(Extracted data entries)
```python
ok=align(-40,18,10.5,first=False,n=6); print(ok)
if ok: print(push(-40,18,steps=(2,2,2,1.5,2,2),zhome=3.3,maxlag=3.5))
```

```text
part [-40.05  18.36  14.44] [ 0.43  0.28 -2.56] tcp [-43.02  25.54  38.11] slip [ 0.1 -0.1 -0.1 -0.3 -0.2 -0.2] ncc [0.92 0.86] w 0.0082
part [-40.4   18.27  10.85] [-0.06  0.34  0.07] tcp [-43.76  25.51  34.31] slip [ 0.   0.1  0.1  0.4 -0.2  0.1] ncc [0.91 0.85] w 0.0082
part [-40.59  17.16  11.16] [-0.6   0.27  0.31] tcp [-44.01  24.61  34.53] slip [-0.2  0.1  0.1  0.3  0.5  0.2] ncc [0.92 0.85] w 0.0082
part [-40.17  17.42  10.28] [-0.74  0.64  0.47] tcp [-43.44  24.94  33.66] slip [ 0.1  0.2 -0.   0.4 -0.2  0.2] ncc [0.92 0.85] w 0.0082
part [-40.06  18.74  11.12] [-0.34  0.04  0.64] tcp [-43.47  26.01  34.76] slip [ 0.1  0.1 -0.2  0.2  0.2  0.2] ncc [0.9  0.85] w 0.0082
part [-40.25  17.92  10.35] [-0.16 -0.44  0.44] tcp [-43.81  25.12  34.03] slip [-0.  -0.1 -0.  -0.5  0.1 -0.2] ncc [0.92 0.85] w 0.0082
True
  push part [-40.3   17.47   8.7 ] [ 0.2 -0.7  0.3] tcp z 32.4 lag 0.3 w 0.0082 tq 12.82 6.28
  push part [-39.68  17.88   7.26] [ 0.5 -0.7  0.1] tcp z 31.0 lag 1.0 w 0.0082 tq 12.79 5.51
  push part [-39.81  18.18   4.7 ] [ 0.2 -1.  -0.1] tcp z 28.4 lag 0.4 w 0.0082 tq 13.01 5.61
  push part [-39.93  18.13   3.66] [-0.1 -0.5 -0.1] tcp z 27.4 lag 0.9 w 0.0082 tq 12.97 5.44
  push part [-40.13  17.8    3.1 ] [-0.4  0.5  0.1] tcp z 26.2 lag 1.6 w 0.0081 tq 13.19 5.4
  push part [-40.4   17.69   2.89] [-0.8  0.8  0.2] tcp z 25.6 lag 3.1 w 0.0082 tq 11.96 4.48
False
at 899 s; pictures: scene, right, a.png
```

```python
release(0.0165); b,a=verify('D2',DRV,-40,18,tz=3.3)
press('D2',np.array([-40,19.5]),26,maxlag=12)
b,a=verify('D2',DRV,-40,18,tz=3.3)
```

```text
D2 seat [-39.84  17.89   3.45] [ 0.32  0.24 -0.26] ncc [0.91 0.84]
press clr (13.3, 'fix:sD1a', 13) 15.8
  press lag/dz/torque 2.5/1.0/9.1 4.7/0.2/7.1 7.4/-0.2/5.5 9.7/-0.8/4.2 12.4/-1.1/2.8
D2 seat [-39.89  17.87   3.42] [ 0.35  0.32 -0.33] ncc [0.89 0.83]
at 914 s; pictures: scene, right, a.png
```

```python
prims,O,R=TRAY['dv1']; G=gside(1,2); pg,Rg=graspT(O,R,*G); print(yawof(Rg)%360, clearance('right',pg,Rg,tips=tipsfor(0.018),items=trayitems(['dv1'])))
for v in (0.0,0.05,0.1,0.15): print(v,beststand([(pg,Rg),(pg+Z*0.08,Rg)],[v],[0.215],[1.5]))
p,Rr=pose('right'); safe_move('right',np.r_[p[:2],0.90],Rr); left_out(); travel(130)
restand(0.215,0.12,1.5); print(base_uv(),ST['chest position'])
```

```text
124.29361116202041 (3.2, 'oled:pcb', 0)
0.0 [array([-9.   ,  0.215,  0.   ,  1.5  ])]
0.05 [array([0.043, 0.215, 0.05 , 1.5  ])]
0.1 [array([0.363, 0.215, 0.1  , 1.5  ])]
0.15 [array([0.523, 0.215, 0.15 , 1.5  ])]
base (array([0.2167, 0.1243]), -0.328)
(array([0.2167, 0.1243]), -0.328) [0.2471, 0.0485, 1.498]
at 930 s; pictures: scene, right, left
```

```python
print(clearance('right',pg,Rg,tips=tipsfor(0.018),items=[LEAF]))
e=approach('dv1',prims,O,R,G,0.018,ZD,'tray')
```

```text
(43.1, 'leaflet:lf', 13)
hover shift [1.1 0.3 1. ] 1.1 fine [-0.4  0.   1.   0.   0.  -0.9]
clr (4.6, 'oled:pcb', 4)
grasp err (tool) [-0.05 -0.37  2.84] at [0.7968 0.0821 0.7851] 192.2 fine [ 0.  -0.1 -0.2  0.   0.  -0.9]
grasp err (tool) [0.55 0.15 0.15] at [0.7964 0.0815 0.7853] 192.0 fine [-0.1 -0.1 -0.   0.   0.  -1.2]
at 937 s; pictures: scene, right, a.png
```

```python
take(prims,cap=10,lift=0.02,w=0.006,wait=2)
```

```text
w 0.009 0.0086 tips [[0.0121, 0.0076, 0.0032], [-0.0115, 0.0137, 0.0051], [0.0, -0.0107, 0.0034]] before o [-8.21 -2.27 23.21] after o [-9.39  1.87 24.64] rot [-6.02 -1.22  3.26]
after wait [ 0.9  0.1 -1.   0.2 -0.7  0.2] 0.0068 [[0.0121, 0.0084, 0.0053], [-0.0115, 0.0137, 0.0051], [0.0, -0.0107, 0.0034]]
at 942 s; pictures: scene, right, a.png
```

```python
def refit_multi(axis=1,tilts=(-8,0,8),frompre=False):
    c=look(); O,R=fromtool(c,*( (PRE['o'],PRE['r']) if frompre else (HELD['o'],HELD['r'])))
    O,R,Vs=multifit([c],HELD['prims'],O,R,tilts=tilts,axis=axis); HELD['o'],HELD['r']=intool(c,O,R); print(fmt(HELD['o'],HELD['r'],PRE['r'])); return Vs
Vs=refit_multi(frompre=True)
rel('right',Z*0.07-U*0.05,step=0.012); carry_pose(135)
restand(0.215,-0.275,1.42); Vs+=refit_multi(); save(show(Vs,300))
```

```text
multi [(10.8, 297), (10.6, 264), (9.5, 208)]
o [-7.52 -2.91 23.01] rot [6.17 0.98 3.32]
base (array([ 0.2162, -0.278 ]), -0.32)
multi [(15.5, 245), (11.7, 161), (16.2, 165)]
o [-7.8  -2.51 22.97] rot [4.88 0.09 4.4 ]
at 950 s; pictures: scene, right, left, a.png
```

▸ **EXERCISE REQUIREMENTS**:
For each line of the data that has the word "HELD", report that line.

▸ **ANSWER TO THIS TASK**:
    c=look(); O,R=fromtool(c,*( (PRE['o'],PRE['r']) if frompre else (HELD['o'],HELD['r'])))
    O,R,Vs=multifit([c],HELD['prims'],O,R,tilts=tilts,axis=axis); HELD['o'],HELD['r']=intool(c,O,R); print(fmt(HELD['o'],HELD['r'],PRE['r'])); return Vs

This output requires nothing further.